Oliviera : « Le Cameroun appartient à une minorité »

Oliviera est un artiste à part entière et il a choisi son domaine d’expression le hip hop. En 2003, sort son maxi solo « prémices » de 6 titres entièrement autoproduit en prélude à l’album.  En 2005, nouvelle distribution du Maxi inclus deux (02) inédits révélateurs ‘’un homme à part’’ et le tube ‘’dernier sur le Rap’’ sous l’effigie Serial lyricist Killer (Lyrical tueur en série) concept Labelliser qui lui est propre.


Kamerhiphop.com : parle moi de tes débuts ?
C’est en 1994 que je commence à écouter le Hip-hop venue d’outre- mer que j’emprunte chez les disc-jockeys et aux potes du quartier. Marqué par les injustices de la société une envie naît en moi de transmettre afin de pouvoir changer les mentalités, ce que je pense être mieux que l’univers dans lequel je vis, mais surtout les sensations à travers la musique.


Ton maxi « prémices » est sorti en 2003, alors comment est ce qu’il a été accueilli par le public ?
Ça a pas mal tourné dans les radios. Il y’a eu un feedback, les gens ont apprécié. Forcement, il y’a des disques qui s’achètent.


Pourquoi prémices ?
C’est le début, le commencement d’une carrière. J’existe en tant que rappeur et je suis la pour longtemps.

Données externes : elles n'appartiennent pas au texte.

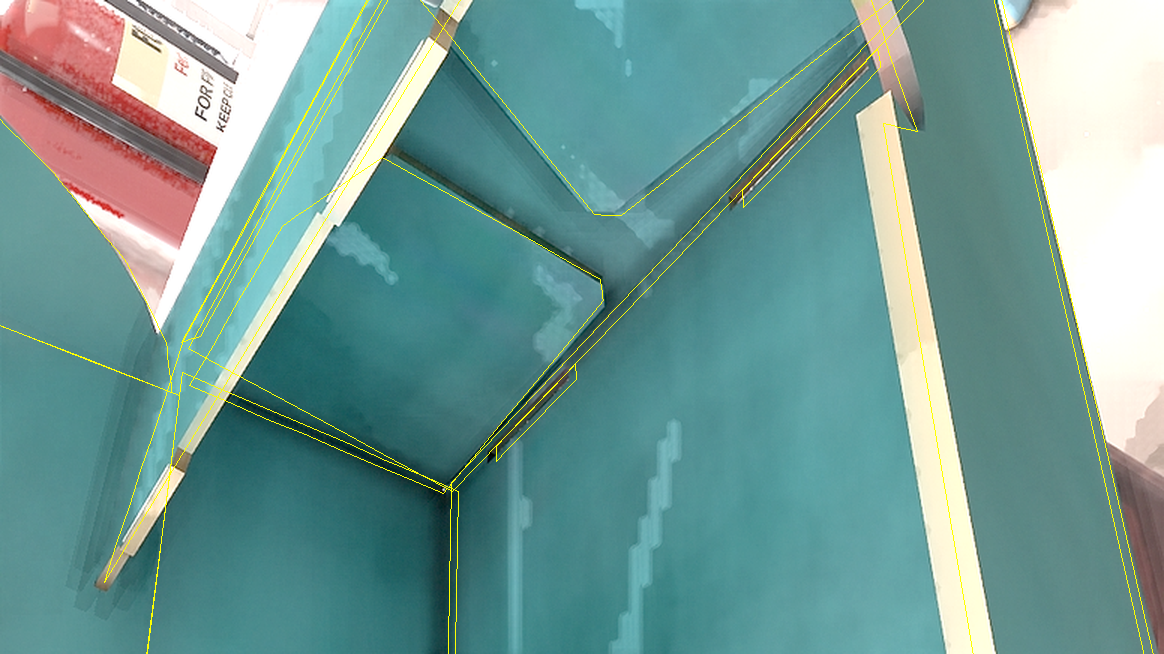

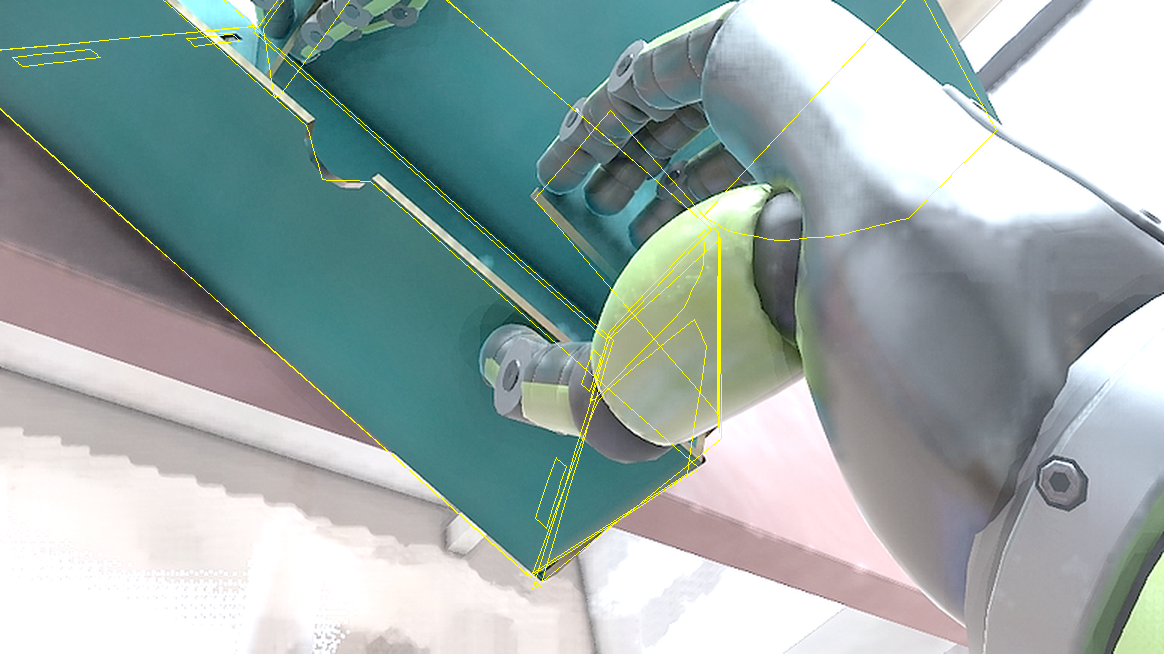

Ton maxi, c’était une autoprod, ça veut dire que le coût est élevé. Alors qui t’as soutenu… ?
DJ Panebo
(DEE JAY) s’est investi à fond dans le projet. C’est lui qui a fait les musiques. J’ai aussi été épaulé par des potes et ma maman m’a aidé financièrement. Mes vidéos ont été réalisées par Lomask.

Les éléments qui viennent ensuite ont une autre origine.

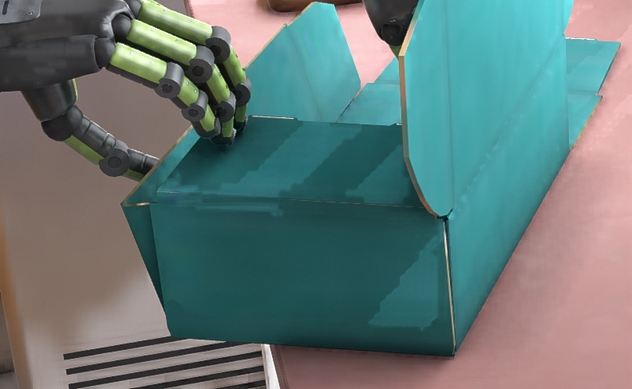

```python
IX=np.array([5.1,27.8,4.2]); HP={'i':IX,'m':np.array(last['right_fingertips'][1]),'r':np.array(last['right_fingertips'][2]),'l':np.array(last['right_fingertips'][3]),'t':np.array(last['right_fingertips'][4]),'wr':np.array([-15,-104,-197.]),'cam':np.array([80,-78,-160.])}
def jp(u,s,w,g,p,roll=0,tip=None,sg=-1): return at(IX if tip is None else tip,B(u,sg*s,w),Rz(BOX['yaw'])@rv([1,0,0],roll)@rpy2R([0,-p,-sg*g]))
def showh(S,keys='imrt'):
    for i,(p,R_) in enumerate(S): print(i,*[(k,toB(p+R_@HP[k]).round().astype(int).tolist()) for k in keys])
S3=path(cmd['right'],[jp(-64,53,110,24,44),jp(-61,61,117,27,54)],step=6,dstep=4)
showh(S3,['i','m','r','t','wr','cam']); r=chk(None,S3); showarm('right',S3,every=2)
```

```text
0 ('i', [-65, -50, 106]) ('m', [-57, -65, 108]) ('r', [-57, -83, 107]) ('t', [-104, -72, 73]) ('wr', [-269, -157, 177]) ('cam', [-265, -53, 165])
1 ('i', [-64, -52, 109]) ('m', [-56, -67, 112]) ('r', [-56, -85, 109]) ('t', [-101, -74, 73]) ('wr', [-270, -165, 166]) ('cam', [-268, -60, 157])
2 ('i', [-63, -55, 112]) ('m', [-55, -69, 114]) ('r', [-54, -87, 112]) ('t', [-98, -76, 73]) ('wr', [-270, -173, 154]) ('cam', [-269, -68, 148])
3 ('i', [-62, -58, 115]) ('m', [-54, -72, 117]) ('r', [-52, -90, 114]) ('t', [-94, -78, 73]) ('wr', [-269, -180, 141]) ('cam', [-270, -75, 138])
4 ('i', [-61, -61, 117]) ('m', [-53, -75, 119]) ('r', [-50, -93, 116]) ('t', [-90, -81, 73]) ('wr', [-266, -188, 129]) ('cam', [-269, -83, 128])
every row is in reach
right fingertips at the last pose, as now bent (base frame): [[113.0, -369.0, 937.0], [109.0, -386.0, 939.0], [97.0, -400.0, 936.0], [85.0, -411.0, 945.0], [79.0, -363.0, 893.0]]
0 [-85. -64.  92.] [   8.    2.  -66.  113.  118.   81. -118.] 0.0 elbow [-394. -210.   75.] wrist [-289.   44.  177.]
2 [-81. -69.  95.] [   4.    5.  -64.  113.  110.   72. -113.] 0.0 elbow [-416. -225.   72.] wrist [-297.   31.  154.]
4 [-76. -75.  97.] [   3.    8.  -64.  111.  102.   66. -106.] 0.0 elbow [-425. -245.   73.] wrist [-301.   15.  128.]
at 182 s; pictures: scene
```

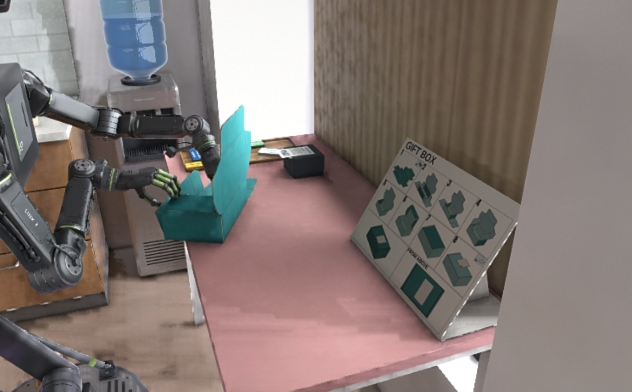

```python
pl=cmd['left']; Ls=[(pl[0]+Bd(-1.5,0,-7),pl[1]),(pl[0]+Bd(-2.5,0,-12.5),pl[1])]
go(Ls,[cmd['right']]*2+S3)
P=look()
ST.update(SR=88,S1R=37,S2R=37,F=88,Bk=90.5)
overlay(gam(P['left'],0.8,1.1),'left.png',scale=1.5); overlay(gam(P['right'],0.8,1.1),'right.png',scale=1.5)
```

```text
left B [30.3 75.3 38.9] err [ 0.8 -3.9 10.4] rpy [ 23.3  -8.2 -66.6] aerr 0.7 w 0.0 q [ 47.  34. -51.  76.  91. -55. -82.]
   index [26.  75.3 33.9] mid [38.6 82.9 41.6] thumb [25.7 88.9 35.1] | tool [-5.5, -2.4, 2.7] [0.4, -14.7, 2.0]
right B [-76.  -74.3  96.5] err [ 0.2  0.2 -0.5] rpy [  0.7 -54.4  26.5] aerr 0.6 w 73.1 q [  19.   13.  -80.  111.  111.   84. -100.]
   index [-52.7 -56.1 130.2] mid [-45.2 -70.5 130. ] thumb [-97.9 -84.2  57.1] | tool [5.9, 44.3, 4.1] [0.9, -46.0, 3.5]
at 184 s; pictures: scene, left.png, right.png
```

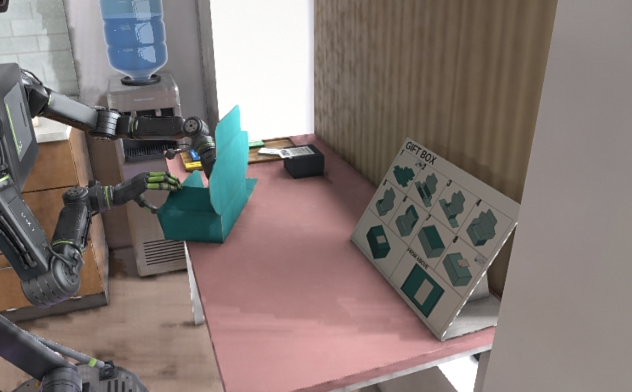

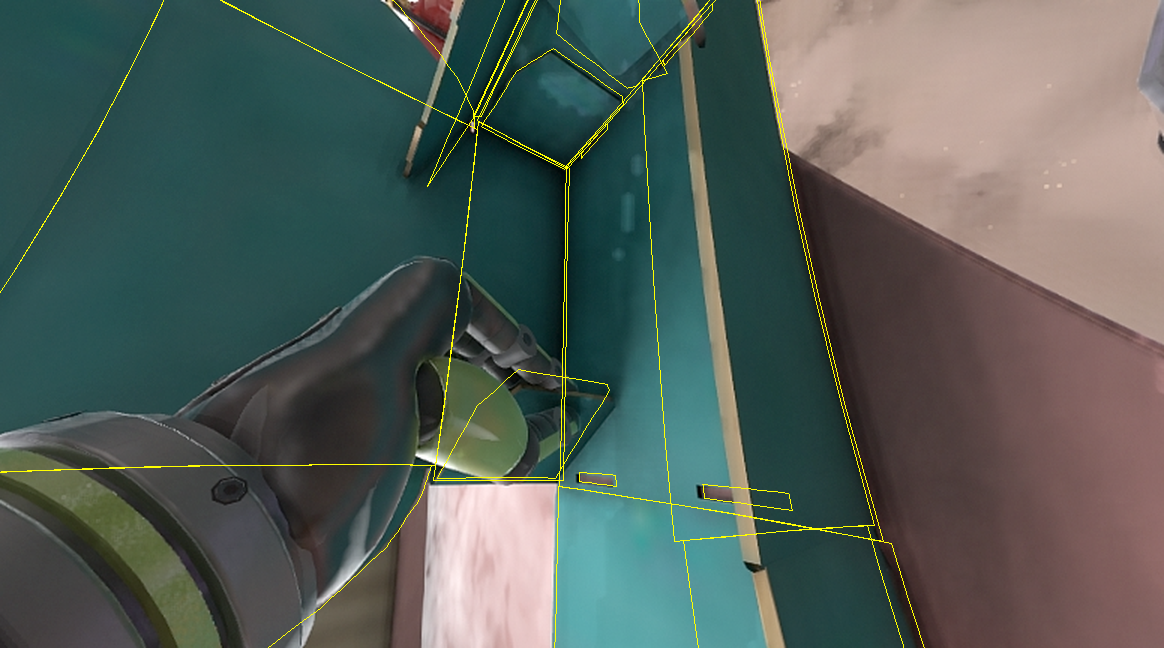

A qui tu dédies ce travail ?
A tous ceux qui de prés ou de loin ont contribué à la réalisation du projet.


Qu’est ce « prémices » t’a rapporté comme expérience ?
J’ai beaucoup appris. C’est une expérience personnelle qui va dans le sens que c’est dur. C’est assez surprenant que tu sortes une autoprod et que ça mort. Ce qui tue en fait au bled, ce qu’il n’y a pas l’esprit d’achat.  J’ai aussi participé à un clash au Gabon.


Comment t’as été contacté pour ce clash (Gabon vs Cameroun) ?
C’est par le biais du rappeur Encha’a qui me fait part du concept et de l’évènement au quel j’adhère tout de suite. Pour moi, c’était un rêve.
Au Gabon, c’est totalement différent. Le hip hop est encré dans les mœurs des gens. Les radios couvrent le rap du pays. Plus de 4000 personnes avaient assisté au clash, j’ai profité pour écouler quelques disques.

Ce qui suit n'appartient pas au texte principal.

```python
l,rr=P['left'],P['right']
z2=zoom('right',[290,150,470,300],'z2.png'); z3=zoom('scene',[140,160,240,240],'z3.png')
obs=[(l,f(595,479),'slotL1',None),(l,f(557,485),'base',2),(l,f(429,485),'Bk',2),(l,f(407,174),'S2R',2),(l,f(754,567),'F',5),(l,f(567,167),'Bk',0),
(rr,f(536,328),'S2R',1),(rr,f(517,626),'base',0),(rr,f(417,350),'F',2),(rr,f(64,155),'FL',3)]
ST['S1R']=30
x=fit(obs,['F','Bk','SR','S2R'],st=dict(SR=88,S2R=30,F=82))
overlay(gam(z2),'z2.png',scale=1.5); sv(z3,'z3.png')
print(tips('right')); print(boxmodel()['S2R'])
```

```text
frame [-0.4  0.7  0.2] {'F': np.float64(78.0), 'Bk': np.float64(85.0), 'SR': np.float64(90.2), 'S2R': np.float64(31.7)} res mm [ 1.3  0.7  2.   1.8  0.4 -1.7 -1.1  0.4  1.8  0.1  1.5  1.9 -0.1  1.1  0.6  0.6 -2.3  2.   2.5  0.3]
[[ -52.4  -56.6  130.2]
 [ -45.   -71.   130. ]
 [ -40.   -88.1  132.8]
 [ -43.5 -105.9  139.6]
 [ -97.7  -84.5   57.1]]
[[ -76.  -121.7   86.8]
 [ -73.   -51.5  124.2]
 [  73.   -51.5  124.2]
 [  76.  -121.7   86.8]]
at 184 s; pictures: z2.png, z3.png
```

Quels sont les thèmes que tu abordes dans ce maxi ?
A travers le titre « j’ai des choses à dire », je dis déjà pourquoi je suis là et j’ai des choses à revendiquer.
« l’envers du décor » parle de ma life. La perte de mon vieux (père), l’abandon de mes études…
« negro tripe et réalité », je parle de la condition de vie des jeunes au kamer. Le chômage, la drogue, beaucoup veulent partir…, c’est la routine quoi.
« presque célèbre », un son que les gens kiffent beaucoup. Je dis presque célèbre pour ceux qui ne me connaissent pas. Sinon, je suis connu à travers ce milieu.


Alors Oliveira se considère t il comme une star?
Pas du tout. Je me considère plus tôt comme un poète urbain. C’est comme ça que je vois le rap. Au kamer, les gens commencent les choses par la fin. Je crois que, c’est se mentir à soi même.


Tu dis que « prémices » est en prélude à l’album. Alors à quand l’album ?
Je préfère ne pas parler d’album. Avec le temps, l’artiste grandi ainsi que sa musique. Actuellement, je suis sur un projet de street album qui s’intitule PPD (premier parmi les derniers) qui ma foie sera de la balle.
Il va compiler les différents feats que j’ai fait dans différents albums. Beaucoup d’inédits en attendant l’album  sera dans les bacs au courant de l’année.


Pourquoi dernier sur le hip hop ?
Je fais allusion au mouvement. C’est hallucinant de savoir qu’il y a du talent et que tu ne t’en sors pas sur ta zik. Trop d’imposteurs.


Avec M. pirate qui sévi, alors n’as-tu pas peur… ?
Les autorités compétentes doivent sévir. La CMC a le devoir de traquer « ses bandits de grands chemins ».
C’est aussi ceux qui veulent prostituer leurs ziks qui sont piratés. je connais certains artistes qui remettent leurs sons aux pirates. Moi je ne ferai jamais une chose pareil.


Pourquoi selon toi, le hip hop kamer tarde t il à décoller ?
A la base, il n’est pas structuré. Les medias ne suivent la chose. Ceux qui ont les moyens d’aider ne le font pas. Le hip hop n’est pas imprégné dans nos mœurs. Trop d’imposture et d’imposteurs venant des mécènes, producteurs et acteurs. Il y a aussi un manque de solidarité entre acteur de la chose hip hop. C’est chacun qui veut être là avant tout le monde.


Quelle relation Oliveira entretient il avec les autres MC’S du bled ?
Elle est professionnel. Avec certains, c’est amical. Entre nous existe un respect mutuel. une affinité musicalement et humainement, il y en a peu et je préfère qu’il en soit ainsi. Comme le dit l’adage : « trop de familiarité engendre le mépris ».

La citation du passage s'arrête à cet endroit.